How our earlier website redesign went webbishly wrong (and how you can learn from it).

How our earlier website redesign went webbishly wrong (and how you can learn from it).

When TFG began redesigning our own website (this here one), everyone at the table had an equal vote: web designers, web development team, sales/marketing folks and the gang from management. We approached the project like most businesses would.

We polished. We added/ subtracted stuff. Then we polished some more.

Unfortunately, little by little we’d polished and sanded the rough, risk-taking edges right off – until we were left with something boring, watered down and with almost nothing of our new site’s original vision, charm and ballsy-ness.

Our new website’s copy was crap and the design was, well, not anything you’d want to show at the rodeo. All because we’d tried to placate everyone at the office and didn’t want to isolate (or potentially put off) potential prospects. We played it safe. But who the heck cares about safe? We wanna be digital daredevils when (and if) we grow up!

We polished.

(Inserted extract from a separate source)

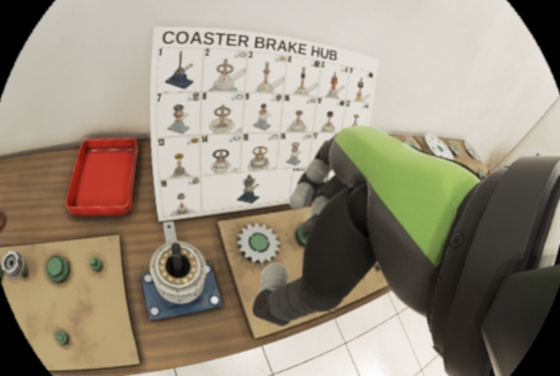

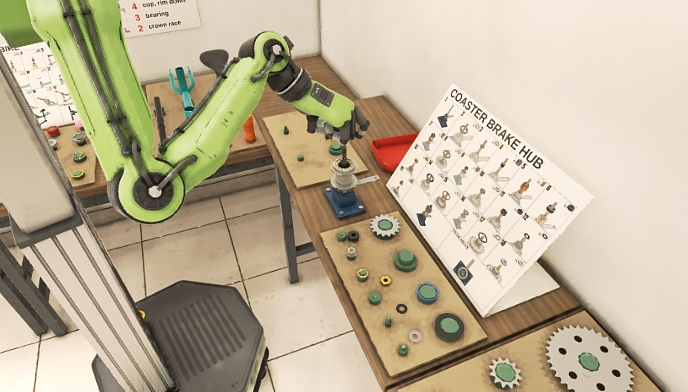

We added/ subtracted stuff. Then we polished some more.

Comic courtesy of Dilbert.com

How we (TFG) got our website redesign back on track.

We had to step back from the whole thing (forgetting about the total number of hours we’d already sunk into the project) and admit it was doomed. In all honesty, it would’ve been much easier to keep heading down the path we were on and just launch the website as designed (the path that would’ve driven us straight into an embarrassing ditch).

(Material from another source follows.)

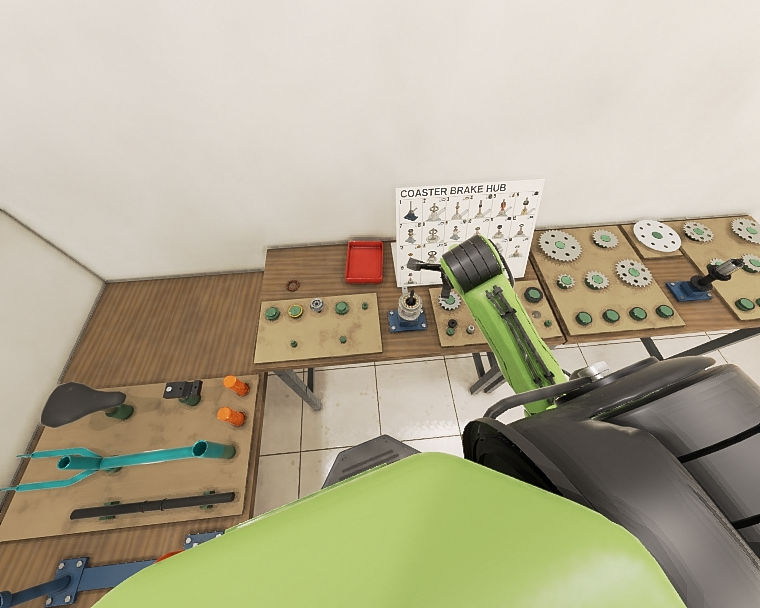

Much more difficult was having conversations with our web designers – and the rest of the web development team – about scrapping everything we’d done and starting over with laser-sharp, tunnel-vision focus.

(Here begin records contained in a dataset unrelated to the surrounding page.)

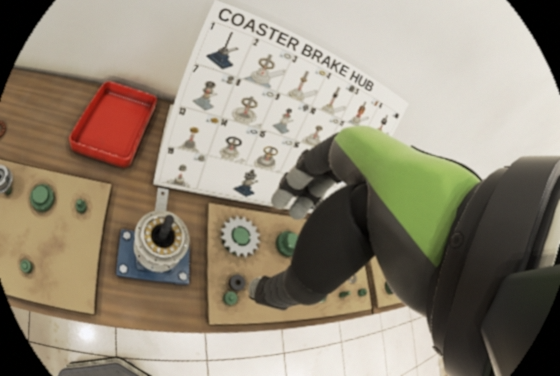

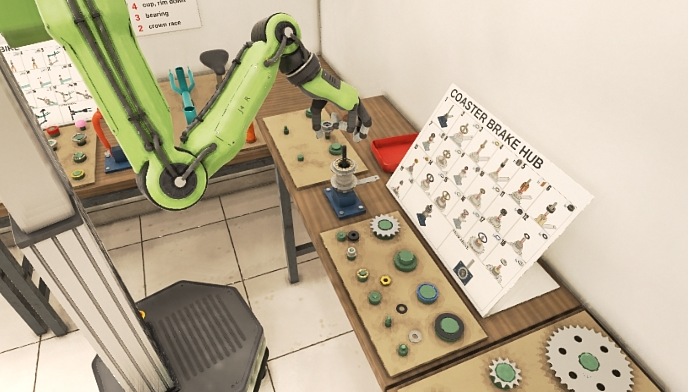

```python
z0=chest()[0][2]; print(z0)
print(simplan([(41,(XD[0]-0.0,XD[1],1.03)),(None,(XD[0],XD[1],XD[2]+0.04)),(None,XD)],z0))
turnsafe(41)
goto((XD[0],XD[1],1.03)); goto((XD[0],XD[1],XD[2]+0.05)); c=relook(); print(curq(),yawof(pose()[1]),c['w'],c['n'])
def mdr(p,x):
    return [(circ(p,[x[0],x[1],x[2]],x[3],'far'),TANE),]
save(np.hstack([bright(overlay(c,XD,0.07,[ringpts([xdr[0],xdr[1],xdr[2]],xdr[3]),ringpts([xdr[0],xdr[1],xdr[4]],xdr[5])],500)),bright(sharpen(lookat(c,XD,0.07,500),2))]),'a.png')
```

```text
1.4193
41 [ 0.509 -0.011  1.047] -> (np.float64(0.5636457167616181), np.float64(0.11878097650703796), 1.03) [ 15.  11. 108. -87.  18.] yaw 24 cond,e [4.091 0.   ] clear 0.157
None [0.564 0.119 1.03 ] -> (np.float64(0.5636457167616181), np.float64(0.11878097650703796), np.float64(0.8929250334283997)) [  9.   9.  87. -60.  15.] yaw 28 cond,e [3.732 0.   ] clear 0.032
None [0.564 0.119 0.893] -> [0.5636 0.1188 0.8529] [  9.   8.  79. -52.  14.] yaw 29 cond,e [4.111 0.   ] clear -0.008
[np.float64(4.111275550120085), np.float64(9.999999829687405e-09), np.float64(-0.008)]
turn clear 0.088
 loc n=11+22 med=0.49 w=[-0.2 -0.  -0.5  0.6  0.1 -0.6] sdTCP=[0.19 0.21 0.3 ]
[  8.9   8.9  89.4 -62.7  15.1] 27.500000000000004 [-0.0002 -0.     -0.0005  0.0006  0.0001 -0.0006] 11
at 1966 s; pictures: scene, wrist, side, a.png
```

This focus also included designating one person as our copywriting standard-bearer and another one person who reviews all the edited copy. Not only has this eliminated the “pile on” mentality of the typical copywriting-by-committee process, it means all the copy on our website (no matter which Fowlerite may have originally written it) now speaks to our brand with only one voice.

While we obviously wish we’d gotten it right the first time, TFG’s really happy (and proud) we had the guts to call an audible and start over. And since we launched our website redesign, the results have been nothing short of amazing.

Smart move you need to make

Before doing anything else, admit there are more ditches in the center (where consensus is sought) than along the fringes where innovation, discovery and true change happen.

Playing it safe by making sure everyone is “happy” is the fast track to mediocrity; if everyone is okay with the direction you’re headed, not enough risk is being taken.